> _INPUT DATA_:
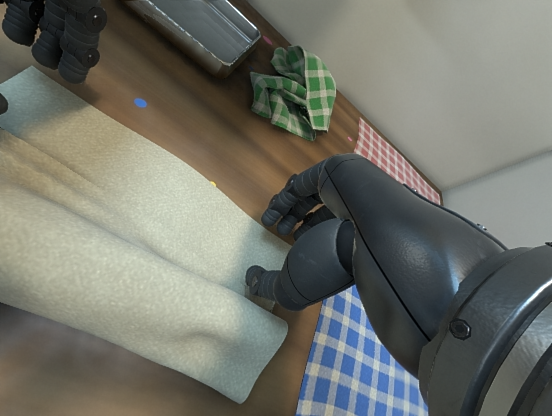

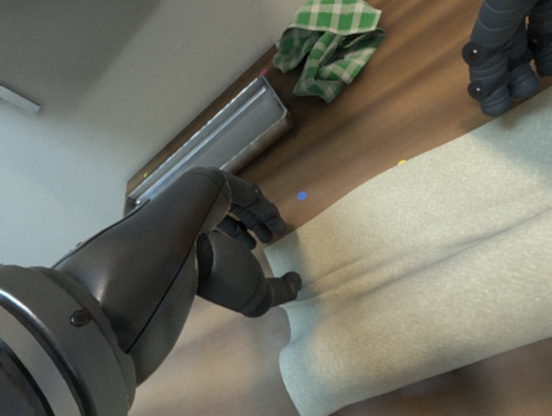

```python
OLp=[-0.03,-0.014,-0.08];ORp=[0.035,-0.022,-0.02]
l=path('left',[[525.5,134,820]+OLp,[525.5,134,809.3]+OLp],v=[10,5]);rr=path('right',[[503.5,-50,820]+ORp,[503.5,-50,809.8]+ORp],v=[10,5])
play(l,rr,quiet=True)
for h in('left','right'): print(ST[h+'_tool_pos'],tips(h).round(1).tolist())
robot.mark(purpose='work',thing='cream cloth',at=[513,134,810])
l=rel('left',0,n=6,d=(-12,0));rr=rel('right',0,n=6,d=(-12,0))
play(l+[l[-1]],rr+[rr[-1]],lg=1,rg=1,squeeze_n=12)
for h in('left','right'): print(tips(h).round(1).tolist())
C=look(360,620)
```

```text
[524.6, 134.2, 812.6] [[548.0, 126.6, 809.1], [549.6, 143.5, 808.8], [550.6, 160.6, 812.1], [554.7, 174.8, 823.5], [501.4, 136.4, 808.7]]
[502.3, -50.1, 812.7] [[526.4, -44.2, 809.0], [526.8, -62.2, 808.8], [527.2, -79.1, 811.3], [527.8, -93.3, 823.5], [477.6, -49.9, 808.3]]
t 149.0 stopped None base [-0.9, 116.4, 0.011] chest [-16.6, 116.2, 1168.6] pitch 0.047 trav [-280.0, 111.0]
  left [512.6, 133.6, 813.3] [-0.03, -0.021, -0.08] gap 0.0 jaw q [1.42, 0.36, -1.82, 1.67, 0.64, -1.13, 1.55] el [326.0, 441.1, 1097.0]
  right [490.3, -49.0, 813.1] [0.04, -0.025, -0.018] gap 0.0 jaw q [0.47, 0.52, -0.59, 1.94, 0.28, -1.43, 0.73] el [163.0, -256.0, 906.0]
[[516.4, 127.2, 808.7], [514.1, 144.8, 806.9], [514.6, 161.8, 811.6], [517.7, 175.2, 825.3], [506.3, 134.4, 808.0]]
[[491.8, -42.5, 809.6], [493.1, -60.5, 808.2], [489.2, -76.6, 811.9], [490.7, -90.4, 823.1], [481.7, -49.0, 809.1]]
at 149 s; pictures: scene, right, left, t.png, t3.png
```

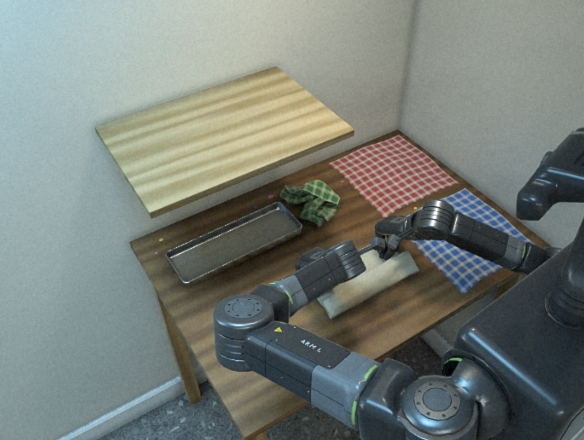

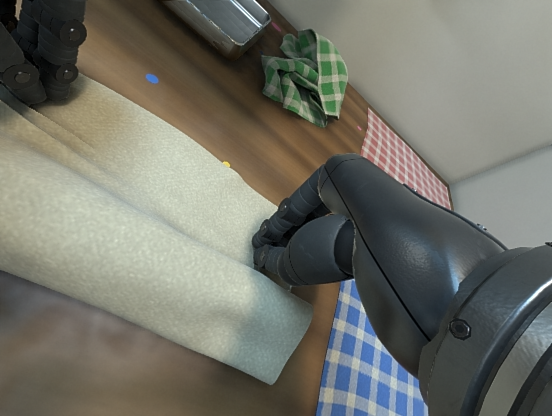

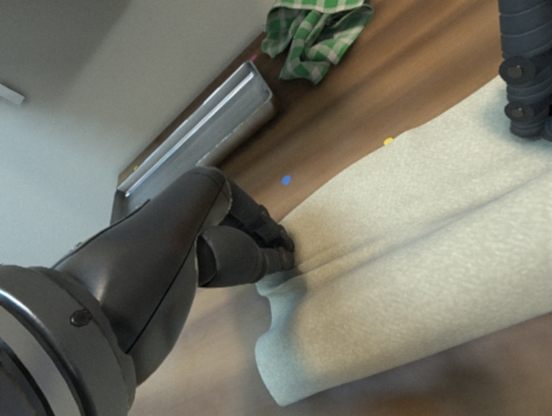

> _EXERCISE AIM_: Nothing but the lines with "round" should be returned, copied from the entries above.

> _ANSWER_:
for h in('left','right'): print(ST[h+'_tool_pos'],tips(h).round(1).tolist())
for h in('left','right'): print(tips(h).round(1).tolist())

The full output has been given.